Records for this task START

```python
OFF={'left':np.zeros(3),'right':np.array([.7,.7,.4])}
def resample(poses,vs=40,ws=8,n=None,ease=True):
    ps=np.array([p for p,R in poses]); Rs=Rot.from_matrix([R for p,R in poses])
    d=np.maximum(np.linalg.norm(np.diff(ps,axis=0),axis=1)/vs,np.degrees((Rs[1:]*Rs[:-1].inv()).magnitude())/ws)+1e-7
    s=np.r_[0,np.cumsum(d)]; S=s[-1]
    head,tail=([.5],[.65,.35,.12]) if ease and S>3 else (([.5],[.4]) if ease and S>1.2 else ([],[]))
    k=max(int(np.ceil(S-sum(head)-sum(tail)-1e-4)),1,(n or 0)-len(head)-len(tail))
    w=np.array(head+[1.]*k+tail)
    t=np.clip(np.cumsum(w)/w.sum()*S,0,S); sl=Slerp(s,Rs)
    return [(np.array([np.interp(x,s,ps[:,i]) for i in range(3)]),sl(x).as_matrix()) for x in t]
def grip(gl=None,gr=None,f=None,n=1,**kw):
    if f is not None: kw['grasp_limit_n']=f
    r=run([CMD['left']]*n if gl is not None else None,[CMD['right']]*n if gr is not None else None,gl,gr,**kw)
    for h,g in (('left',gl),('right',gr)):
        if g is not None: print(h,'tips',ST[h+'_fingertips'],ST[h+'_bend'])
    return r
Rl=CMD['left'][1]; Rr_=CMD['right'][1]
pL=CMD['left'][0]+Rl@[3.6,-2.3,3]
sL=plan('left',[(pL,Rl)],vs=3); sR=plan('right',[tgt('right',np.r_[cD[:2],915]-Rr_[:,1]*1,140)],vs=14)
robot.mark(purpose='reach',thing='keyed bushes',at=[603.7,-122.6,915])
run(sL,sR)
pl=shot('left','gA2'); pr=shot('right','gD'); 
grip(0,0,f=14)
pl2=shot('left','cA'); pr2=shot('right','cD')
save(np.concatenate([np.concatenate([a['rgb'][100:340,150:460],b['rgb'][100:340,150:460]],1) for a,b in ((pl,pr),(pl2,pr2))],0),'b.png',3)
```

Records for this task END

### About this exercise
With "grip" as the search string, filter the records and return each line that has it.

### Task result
def grip(gl=None,gr=None,f=None,n=1,**kw):
grip(0,0,f=14)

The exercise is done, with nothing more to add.